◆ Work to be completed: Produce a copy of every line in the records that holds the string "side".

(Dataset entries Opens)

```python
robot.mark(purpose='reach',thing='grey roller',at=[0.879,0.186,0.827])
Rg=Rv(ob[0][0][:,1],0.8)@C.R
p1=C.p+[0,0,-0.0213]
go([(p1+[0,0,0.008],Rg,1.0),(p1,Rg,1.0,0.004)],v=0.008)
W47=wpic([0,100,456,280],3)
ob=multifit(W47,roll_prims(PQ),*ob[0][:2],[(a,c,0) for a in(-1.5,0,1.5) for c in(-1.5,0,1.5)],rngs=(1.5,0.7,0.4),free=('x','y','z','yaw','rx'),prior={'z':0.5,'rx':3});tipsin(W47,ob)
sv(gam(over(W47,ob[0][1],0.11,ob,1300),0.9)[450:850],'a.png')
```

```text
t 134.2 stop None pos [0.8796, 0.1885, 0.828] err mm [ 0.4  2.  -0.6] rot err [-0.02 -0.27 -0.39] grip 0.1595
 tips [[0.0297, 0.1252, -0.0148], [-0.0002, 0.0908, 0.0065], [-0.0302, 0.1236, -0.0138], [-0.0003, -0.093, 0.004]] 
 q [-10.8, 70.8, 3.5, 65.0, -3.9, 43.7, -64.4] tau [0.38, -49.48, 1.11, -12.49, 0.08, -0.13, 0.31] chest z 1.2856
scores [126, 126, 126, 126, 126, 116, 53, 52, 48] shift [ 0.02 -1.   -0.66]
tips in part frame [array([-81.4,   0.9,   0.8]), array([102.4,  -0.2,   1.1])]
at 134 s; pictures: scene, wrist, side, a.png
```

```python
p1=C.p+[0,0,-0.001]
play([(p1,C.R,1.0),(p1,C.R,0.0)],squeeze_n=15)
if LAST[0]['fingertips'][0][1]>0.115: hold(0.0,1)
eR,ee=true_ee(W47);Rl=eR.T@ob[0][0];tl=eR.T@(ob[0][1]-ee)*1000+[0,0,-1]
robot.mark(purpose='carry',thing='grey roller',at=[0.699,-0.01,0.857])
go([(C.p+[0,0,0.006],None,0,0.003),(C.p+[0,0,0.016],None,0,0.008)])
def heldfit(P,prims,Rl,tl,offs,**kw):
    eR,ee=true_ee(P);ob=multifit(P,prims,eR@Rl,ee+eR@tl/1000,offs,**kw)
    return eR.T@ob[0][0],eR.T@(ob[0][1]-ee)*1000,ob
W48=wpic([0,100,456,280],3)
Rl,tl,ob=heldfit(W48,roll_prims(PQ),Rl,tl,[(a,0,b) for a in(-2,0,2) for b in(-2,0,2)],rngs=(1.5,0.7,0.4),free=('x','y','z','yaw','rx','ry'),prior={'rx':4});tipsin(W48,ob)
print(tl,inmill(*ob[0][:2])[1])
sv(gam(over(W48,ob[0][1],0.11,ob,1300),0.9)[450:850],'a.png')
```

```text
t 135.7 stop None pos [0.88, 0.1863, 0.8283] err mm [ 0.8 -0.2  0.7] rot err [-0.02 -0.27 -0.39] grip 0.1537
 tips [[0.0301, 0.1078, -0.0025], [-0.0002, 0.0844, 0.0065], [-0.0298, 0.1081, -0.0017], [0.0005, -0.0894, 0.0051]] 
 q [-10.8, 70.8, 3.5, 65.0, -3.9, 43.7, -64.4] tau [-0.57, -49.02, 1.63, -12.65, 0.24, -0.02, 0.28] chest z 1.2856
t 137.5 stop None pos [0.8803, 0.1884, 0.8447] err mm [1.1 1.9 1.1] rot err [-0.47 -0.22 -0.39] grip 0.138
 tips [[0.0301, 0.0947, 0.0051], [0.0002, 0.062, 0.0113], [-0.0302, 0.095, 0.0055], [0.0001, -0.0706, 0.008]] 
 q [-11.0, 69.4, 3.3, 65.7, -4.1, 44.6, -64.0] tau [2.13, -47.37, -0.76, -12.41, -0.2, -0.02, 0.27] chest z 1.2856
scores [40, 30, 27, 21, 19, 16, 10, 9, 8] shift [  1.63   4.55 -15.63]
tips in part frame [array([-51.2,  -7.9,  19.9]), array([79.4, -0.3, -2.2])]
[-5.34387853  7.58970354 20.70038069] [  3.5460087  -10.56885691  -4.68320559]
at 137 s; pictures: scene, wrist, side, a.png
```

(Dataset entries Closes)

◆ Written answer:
at 134 s; pictures: scene, wrist, side, a.png
at 137 s; pictures: scene, wrist, side, a.png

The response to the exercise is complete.